Obligados estamos a recordar de nuevo que comportamientos similares han pasado a impregnar al grueso de nuestros medios de comunicación. Aunque admitamos, y no es mucho desafuero, que lo que impera en estos es, sin más, la desidia que invita a recelar de todo aquello que no produce primeras planas, convengamos en que no faltan conductas más aviesas. Una de ellas la proporciona la alarmante aceptación -tan de estos tiempos- de que el conflicto de Chechenia se resume razonablemente de la mano de la cándida afirmación de que enfrenta a una malhadada guerrilla terrorista y a una maquinaria estatal merecedora de todos los respetos. Otra la aporta un sinfín de vergonzantes prejuicios xenófobos que inducen a tomar partido contra barbudos y sucios orientales, y en provecho de un civilizado ejército federal. La última de las aberraciones no es otra que el designio, ya glosado, de rehuir una operación que en otras condiciones se antojaría inevitable: la de examinar por qué se ha llegado hasta aquí y, en paralelo, la de desacralizar los derechos de los Estados y recordar la ignominia de muchos de sus comportamientos.

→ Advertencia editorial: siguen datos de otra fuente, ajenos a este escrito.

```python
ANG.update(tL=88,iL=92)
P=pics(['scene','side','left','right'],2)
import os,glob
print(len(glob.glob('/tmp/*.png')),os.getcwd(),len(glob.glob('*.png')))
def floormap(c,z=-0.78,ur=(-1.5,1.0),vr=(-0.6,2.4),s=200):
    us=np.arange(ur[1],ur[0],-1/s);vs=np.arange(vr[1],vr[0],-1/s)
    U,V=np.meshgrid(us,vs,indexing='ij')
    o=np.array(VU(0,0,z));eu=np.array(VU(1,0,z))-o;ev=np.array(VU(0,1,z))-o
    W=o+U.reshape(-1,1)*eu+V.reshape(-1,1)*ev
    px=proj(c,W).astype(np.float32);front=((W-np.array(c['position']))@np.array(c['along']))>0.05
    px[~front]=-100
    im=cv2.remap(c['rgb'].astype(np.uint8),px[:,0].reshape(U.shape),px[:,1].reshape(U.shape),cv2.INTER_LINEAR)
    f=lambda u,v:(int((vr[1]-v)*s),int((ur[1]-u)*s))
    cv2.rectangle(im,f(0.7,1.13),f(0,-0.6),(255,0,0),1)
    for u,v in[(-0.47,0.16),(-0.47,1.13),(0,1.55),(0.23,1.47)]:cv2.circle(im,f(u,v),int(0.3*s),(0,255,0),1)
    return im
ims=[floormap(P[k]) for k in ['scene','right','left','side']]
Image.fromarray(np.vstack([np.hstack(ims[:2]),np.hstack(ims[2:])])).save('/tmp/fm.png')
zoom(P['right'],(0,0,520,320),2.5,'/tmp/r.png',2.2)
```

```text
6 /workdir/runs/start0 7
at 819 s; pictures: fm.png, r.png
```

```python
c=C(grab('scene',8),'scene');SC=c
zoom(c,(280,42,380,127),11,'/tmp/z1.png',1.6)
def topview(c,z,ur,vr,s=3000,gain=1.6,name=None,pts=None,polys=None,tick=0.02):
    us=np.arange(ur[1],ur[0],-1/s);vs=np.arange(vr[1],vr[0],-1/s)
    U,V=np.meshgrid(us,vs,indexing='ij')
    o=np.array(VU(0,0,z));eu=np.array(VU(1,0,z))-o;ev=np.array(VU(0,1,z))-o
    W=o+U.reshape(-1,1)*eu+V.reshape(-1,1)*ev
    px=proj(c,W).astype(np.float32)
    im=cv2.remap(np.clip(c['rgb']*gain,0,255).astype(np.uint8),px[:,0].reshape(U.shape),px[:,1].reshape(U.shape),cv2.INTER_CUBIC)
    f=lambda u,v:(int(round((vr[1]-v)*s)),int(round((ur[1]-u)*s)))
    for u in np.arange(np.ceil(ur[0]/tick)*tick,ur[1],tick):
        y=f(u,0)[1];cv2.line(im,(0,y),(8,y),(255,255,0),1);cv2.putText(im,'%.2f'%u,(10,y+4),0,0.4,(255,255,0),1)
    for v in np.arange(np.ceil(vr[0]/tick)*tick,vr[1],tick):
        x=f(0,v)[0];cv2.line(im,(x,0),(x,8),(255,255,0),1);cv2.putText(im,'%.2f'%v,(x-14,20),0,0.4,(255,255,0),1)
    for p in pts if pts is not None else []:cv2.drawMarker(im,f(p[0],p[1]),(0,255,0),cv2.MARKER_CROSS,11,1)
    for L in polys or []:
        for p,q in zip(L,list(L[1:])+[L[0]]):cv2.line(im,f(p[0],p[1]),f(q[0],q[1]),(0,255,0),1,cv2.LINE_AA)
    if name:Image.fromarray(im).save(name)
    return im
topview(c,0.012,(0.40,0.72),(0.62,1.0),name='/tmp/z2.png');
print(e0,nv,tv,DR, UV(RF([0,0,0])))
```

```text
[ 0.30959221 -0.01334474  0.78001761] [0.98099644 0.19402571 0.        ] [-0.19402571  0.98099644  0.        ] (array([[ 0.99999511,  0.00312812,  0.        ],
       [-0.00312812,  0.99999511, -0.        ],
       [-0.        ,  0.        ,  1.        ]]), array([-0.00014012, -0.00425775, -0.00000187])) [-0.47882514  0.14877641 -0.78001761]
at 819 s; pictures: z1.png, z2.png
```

No faltan los desafueros, en fin, en determinados segmentos de la izquierda que, significativamente, han optado también por darle la espalda a lo que sucede en Chechenia. En unos casos son gentes que, sorprendentemente, siguen mostrando un ilimitado arrobamiento cuando se trata de una Rusia entendida como el último baluarte que queda en el camino de la hegemonía norteamericana. En otros lo que despunta es, antes bien, la idea de que desde 1991 ha sido Estados Unidos el que ha movido, de manera soterrada, los hilos de la resistencia chechena. Si esa idea ha tenido algún fundamento, en este momento y hora, y al amparo de la luna de miel que viven Bush hijo y Putin, su predicamento parece escaso. Y es que, aunque nadie con dos dedos de cabeza puede ignorar que Washington ha pujado con claridad por hacerse con el control de áreas geoestratégica y geoeconómicamente jugosas como es el caso del Cáucaso, ello en modo alguno puede ocultar que la principal maquinaria de terror de cuantas operan en Chechenia es, con toda evidencia, el Ejército ruso.